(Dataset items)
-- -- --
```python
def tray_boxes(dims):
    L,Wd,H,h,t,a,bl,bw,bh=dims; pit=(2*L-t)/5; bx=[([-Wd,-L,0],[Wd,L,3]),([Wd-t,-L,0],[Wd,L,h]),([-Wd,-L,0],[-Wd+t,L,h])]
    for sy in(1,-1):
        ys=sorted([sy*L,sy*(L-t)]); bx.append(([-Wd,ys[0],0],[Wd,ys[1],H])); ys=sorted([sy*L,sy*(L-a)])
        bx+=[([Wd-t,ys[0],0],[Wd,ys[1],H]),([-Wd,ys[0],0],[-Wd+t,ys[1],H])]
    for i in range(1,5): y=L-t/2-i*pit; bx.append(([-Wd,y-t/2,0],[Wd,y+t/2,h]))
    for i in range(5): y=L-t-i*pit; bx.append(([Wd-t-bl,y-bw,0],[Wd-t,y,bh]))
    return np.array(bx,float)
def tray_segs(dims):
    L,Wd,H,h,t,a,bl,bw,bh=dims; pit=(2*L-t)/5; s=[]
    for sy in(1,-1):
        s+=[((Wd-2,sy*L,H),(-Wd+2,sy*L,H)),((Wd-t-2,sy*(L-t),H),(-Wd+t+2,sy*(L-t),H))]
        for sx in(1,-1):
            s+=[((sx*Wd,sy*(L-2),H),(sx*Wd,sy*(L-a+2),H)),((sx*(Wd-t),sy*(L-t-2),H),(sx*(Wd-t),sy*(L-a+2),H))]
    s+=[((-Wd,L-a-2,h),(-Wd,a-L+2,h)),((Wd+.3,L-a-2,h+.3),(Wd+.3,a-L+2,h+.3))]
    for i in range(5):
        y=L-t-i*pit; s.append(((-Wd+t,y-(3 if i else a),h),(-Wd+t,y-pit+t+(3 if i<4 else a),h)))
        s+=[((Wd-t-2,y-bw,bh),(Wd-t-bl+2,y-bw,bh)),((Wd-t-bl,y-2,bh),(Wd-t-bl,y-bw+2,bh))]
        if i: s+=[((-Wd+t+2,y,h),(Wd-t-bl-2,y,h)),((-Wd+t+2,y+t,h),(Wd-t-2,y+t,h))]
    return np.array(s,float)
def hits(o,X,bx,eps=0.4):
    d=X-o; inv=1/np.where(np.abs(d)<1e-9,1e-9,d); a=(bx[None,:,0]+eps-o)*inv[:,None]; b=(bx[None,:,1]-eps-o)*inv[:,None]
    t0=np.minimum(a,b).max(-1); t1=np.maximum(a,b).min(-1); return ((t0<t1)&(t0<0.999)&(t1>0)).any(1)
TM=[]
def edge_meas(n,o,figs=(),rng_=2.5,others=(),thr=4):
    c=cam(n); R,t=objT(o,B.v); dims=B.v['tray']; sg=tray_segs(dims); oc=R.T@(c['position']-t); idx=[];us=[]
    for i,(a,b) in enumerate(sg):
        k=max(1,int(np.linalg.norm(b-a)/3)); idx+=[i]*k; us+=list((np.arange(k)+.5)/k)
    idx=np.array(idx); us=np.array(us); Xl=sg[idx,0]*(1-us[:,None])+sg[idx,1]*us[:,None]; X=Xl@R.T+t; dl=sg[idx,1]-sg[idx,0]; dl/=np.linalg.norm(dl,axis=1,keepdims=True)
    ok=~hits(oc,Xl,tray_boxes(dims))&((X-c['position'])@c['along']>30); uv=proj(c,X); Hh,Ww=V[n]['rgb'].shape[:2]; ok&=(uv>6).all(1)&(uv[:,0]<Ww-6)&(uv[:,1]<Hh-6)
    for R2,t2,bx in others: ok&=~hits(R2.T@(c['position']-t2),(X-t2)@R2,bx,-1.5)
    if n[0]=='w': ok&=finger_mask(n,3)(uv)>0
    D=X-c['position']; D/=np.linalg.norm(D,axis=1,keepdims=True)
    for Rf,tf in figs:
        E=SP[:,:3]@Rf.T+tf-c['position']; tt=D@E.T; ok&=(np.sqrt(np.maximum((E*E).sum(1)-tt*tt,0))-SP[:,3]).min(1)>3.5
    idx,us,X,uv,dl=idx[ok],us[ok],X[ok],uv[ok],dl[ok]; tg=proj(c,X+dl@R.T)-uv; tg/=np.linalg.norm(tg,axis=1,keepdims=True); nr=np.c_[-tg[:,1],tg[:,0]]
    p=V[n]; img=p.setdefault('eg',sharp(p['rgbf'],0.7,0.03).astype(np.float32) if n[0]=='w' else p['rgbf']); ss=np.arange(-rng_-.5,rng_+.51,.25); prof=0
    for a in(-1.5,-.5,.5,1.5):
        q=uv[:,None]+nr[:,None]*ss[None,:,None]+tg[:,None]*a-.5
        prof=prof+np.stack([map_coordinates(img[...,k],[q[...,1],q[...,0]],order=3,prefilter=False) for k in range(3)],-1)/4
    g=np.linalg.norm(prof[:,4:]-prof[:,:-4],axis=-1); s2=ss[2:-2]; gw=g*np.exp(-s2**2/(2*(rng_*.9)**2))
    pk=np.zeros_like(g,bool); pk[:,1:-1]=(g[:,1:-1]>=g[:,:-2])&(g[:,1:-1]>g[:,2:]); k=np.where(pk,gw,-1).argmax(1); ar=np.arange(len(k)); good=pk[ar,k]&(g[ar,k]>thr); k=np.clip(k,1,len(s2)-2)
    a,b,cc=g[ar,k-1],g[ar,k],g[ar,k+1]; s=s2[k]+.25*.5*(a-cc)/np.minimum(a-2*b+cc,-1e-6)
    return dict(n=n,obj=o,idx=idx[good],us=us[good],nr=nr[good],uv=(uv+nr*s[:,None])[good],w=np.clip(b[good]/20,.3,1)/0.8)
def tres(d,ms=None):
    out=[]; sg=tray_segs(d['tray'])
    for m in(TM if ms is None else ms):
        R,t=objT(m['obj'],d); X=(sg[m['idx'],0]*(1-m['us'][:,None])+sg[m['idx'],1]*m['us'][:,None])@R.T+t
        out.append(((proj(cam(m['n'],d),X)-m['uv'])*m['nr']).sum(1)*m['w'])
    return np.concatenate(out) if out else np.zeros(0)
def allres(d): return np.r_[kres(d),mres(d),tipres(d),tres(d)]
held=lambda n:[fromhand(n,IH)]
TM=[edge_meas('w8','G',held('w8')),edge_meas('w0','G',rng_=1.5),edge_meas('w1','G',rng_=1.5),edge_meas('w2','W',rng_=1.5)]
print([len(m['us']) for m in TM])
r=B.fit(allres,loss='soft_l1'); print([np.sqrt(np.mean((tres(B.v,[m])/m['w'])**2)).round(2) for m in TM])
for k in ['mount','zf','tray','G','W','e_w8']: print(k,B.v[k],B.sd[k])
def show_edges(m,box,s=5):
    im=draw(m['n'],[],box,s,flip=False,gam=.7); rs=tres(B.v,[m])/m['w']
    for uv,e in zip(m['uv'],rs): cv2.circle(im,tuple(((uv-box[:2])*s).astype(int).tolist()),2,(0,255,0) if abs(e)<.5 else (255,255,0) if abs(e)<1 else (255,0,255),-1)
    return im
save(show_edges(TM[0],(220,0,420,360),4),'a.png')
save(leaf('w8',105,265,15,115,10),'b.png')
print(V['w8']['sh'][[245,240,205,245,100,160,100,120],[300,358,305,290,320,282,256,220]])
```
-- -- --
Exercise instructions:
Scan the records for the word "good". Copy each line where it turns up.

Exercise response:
    pk=np.zeros_like(g,bool); pk[:,1:-1]=(g[:,1:-1]>=g[:,:-2])&(g[:,1:-1]>g[:,2:]); k=np.where(pk,gw,-1).argmax(1); ar=np.arange(len(k)); good=pk[ar,k]&(g[ar,k]>thr); k=np.clip(k,1,len(s2)-2)
    return dict(n=n,obj=o,idx=idx[good],us=us[good],nr=nr[good],uv=(uv+nr*s[:,None])[good],w=np.clip(b[good]/20,.3,1)/0.8)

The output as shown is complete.